Доктор с облегчением вздохнул.
— Послушайте, капатас, — сказал он, почти с нежностью протягивая к его плечу руку. — Я хочу вам объяснить одну простую вещь. Вы нужны, и поэтому в безопасности. Никакая сила в мире не может принудить меня вас выдать, потому что вы мне нужны.

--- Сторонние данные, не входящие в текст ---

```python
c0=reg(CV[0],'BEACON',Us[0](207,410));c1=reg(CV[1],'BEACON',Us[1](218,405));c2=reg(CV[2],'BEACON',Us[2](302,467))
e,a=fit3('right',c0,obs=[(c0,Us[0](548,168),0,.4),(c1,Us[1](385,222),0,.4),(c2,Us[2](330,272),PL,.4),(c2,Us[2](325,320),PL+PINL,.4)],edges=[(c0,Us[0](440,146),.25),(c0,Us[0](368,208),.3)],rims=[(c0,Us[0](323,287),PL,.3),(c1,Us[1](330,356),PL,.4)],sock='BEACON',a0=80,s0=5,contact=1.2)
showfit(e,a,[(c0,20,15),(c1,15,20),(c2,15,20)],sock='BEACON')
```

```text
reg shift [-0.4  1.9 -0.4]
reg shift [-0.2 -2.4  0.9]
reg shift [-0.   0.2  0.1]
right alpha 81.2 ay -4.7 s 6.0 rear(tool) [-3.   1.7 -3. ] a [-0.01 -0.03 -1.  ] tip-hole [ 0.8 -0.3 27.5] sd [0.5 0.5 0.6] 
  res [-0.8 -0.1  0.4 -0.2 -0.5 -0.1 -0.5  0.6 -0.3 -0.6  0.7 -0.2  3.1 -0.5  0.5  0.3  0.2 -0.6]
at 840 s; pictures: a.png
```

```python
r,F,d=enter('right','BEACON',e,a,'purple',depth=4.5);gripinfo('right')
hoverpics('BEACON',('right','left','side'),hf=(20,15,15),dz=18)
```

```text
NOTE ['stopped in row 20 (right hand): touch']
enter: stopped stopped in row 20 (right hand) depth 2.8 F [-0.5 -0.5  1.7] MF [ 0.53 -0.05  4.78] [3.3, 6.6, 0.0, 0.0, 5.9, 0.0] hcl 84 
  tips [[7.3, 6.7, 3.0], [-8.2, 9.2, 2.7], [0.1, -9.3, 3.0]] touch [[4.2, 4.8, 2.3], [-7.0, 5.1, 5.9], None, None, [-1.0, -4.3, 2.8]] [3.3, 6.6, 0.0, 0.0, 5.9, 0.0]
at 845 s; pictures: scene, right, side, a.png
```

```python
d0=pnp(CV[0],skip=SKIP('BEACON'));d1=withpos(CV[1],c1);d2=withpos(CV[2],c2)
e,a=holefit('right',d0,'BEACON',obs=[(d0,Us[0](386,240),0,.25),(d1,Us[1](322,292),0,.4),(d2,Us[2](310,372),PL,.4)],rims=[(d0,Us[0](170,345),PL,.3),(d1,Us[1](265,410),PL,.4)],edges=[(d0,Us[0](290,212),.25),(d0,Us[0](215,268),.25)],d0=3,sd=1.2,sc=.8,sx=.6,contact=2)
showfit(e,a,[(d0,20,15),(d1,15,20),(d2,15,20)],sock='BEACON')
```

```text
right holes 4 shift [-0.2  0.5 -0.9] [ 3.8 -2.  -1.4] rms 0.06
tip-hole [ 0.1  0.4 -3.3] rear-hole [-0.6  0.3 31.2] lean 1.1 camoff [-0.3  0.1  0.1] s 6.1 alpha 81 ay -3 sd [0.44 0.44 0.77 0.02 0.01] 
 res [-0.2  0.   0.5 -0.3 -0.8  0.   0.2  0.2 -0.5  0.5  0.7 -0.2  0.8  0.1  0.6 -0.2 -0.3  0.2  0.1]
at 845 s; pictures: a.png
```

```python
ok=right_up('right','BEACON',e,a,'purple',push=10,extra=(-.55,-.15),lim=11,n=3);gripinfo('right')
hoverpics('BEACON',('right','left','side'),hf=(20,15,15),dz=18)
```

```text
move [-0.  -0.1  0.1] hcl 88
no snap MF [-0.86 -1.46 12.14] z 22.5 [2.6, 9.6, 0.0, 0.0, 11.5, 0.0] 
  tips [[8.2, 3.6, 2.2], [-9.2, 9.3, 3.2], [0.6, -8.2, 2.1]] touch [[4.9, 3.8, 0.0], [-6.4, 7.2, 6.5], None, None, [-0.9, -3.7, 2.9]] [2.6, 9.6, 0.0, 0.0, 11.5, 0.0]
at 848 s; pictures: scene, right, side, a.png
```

Ностромо прикусил губу. Уж этих-то речей он слышал предостаточно. И прекрасно понимает их смысл. Будет с него! Однако теперь ему следует вести себя осмотрительно. Кроме того, подумал он, ссориться с доктором опасно. Доктор, хоть и признан был искуснейшим целителем, считался в народе дурным человеком. Это мнение возникло и утвердилось из-за странной наружности доктора, насмешливой и грубой манеры говорить — доказательств видимых, ощутимых и неопровержимых. А Ностромо был человек из народа. Он сдержался и лишь недоверчиво хмыкнул.
— Говоря начистоту, — продолжал доктор, — вы единственная наша надежда. В вашей власти спасти город и… всех, кто там живет, от гибельной алчности этих людей…
— Нет, сеньор, — угрюмо сказал Ностромо. — Не в моей это власти вернуть вам сокровище, чтобы вы могли отдать его Сотильо или Педрито, или Гамачо. Я и сам не знаю, где оно.
— Невозможного никто не ожидает, — последовал ответ.
— Никто… вы сами это сказали: никто, — угрожающе пробормотал Ностромо.